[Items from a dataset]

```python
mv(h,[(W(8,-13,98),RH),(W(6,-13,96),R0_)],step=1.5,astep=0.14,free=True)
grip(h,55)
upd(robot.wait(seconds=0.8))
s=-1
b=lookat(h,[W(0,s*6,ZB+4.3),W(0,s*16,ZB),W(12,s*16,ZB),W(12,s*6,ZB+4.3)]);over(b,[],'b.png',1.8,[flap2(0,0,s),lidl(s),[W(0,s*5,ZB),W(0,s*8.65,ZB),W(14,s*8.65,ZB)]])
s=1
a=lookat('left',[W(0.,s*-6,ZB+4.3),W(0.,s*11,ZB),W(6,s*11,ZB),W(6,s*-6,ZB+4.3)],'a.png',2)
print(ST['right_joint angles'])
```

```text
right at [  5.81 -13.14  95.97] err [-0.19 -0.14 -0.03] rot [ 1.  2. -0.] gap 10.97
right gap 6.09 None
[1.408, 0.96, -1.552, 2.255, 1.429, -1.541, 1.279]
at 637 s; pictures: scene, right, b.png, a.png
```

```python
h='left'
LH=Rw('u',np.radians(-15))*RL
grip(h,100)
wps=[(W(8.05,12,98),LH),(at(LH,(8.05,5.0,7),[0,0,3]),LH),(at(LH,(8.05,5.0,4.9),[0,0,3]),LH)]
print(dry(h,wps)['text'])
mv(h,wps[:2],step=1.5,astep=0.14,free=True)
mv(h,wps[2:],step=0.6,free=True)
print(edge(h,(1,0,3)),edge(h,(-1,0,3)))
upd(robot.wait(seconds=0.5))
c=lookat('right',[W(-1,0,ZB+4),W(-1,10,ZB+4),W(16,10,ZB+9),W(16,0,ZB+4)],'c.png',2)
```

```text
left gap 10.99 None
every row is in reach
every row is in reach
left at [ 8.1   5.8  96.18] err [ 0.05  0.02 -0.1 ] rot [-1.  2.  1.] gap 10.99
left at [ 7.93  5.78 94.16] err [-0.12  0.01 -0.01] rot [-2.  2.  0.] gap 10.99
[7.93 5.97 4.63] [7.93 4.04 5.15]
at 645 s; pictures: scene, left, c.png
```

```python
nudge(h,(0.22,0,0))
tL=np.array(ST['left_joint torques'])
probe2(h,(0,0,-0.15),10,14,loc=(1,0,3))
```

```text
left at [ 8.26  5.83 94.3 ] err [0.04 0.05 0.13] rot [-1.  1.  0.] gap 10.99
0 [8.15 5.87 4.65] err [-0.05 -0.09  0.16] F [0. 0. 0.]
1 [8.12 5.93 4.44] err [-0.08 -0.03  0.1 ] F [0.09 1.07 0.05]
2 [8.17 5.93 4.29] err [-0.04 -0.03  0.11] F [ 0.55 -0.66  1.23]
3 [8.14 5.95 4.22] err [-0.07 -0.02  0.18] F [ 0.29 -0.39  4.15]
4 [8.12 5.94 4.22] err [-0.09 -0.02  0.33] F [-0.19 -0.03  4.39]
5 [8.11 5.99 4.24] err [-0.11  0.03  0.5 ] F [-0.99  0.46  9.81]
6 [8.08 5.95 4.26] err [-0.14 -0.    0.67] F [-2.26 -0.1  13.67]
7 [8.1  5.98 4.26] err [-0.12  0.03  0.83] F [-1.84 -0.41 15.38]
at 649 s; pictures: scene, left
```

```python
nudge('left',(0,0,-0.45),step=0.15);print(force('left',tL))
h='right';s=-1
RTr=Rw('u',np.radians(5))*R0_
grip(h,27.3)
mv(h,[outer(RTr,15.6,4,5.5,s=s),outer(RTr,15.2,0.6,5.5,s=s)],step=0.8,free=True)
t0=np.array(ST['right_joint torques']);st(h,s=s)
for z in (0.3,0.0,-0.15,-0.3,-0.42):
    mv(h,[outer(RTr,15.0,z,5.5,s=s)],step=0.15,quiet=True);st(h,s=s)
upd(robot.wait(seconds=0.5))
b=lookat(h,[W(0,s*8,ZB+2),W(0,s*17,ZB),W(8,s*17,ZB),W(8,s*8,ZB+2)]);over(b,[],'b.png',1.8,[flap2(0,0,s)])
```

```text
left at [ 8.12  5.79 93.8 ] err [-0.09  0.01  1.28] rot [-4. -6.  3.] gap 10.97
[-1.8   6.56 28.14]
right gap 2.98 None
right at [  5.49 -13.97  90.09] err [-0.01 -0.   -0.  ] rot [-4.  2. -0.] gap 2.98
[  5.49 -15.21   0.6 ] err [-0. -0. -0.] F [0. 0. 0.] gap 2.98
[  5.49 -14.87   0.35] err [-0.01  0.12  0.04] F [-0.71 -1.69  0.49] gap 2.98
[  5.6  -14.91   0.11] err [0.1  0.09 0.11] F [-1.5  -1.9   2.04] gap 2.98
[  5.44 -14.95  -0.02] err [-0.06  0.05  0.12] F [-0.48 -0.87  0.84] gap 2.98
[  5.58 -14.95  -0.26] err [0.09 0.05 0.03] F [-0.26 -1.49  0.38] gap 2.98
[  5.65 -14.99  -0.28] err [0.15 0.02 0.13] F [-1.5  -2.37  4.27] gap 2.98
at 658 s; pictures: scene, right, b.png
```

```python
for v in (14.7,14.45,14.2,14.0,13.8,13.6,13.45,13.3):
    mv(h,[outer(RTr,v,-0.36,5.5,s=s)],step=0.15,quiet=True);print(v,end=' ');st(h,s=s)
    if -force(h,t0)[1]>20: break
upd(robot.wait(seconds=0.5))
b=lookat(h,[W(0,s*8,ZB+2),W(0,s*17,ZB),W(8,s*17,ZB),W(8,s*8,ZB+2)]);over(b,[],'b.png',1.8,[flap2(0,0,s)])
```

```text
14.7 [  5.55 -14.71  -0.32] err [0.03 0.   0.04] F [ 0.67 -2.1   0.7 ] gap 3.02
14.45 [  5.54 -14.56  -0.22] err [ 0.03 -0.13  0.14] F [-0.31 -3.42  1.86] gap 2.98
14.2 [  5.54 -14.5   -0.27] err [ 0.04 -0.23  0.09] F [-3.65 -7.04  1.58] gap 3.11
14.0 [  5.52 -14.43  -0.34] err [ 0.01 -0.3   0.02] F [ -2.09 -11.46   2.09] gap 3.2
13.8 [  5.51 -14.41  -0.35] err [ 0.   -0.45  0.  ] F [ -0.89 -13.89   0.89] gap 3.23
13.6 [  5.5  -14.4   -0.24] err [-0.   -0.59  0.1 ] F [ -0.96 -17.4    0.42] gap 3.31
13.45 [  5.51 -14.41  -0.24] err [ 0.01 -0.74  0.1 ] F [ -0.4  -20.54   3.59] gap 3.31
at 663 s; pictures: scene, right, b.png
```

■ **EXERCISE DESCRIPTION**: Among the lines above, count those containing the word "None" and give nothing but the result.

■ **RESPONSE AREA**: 3